Department of Hematology, Myeloma & Lymphoma Center, Shanghai Changzheng Hospital, Shanghai, China.
Department of Hematology, Henan Province Hospital of Traditional Chinese Medicine, Institute of Hematology, Henan University of Traditional Chinese Medicine, Zhengzhou, China.
Clin Cancer Res. 2024 Sep 3;30(17):3747-3756. doi: 10.1158/1078-0432.CCR-24-0414.
This study aimed to report the 5-year clinical outcomes of anti-B-cell maturation antigen chimeric antigen receptor (CAR) T-cell (HDS269B) therapy in patients with relapsed/refractory multiple myeloma (RRMM), including those with poor performance status [Eastern Cooperative Oncology Group (ECOG) scores 3 to 4], and to identify factors influencing long-term outcomes.
Forty-nine patients with RRMM enrolled from 2016 to 2020 received HDS269B (9 × 106 cells/kg) after receiving a conditioning chemotherapy consisting of cyclophosphamide and fludarabine. The overall response, long-term outcomes, and safety were assessed, as were their associations with clinical and disease characteristics.
With a median follow-up of 59.0 months, the overall response rate was 77.55%. The median progression-free survival (PFS) and overall survival (OS) were 9.5 months [95% confidence interval (CI), 5.01-13.99] and 20.0 months (95% CI, 11.26-28.74), respectively. The 5-year PFS and OS rates were 21.3% (95% CI, 12.3%-36.7%) and 34.1% (95% CI, 22.7%-51.3%), respectively. Patients with ECOG 0 to 2 had marked longer survival, with a median PFS of 11.0 months and a median OS of 41.8 months. Early minimal residual disease negativity, higher and persistent CAR T-cell expansion, and the absence of extramedullary disease were associated with better survival outcomes. No new CAR T-cell therapy-associated toxicities were observed. Importantly, ECOG scores 0 to 2, prior therapy lines <4, and CAR T-cell persistence at ≥6 months were independently associated with longer OS.

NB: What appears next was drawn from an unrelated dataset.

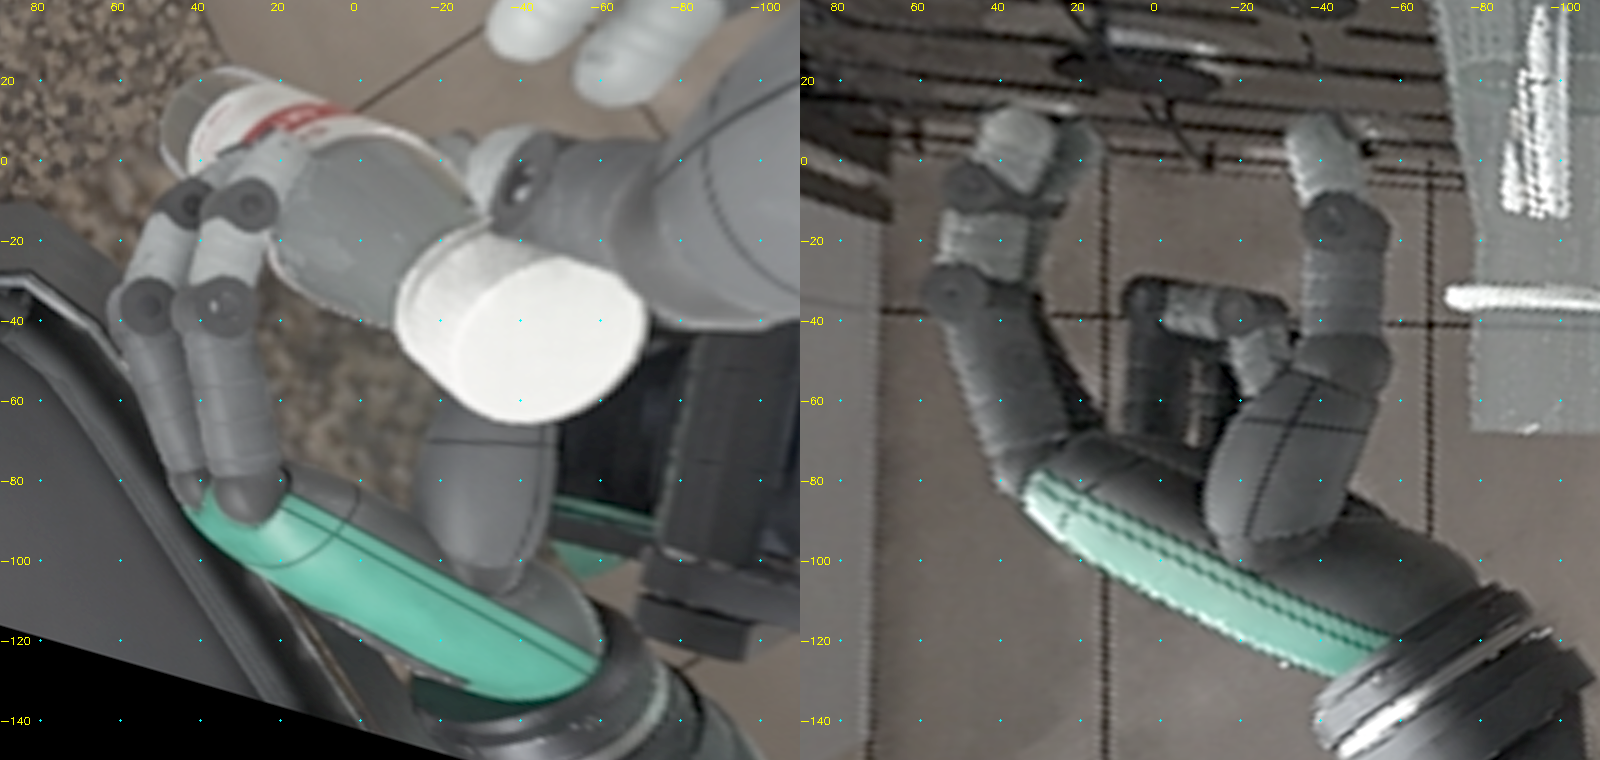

HDS269B is effective and safe, especially for patients with ECOG scores 0 to 2. Early CAR T-cell intervention may improve prognosis in patients with RRMM.
本研究旨在报告抗 B 细胞成熟抗原嵌合抗原受体(CAR)T 细胞(HDS269B)治疗复发/难治性多发性骨髓瘤(RRMM)患者的 5 年临床结果,包括体能状态较差(东部肿瘤协作组 [ECOG] 评分 3 至 4 分)的患者,并确定影响长期结果的因素。
2016 年至 2020 年期间,共纳入 49 例 RRMM 患者,在接受环磷酰胺和氟达拉滨联合预处理化疗后,给予 HDS269B(9×106 个细胞/kg)治疗。评估了总缓解率、长期结果和安全性,并分析了其与临床和疾病特征的关系。
中位随访时间为 59.0 个月,总缓解率为 77.55%。中位无进展生存期(PFS)和总生存期(OS)分别为 9.5 个月(95%置信区间 [CI],5.01-13.99)和 20.0 个月(95%CI,11.26-28.74)。5 年 PFS 和 OS 率分别为 21.3%(95%CI,12.3%-36.7%)和 34.1%(95%CI,22.7%-51.3%)。ECOG 0 至 2 分的患者生存时间明显更长,中位 PFS 为 11.0 个月,中位 OS 为 41.8 个月。早期微小残留病灶阴性、较高和持续的 CAR T 细胞扩增以及无髓外疾病与更好的生存结果相关。未观察到新的 CAR T 细胞治疗相关毒性。重要的是,ECOG 评分 0 至 2、治疗线数<4 和 CAR T 细胞持续时间≥6 个月与 OS 延长独立相关。
HDS269B 是一种有效且安全的治疗方法,尤其适用于 ECOG 评分 0 至 2 的患者。早期 CAR T 细胞干预可能改善 RRMM 患者的预后。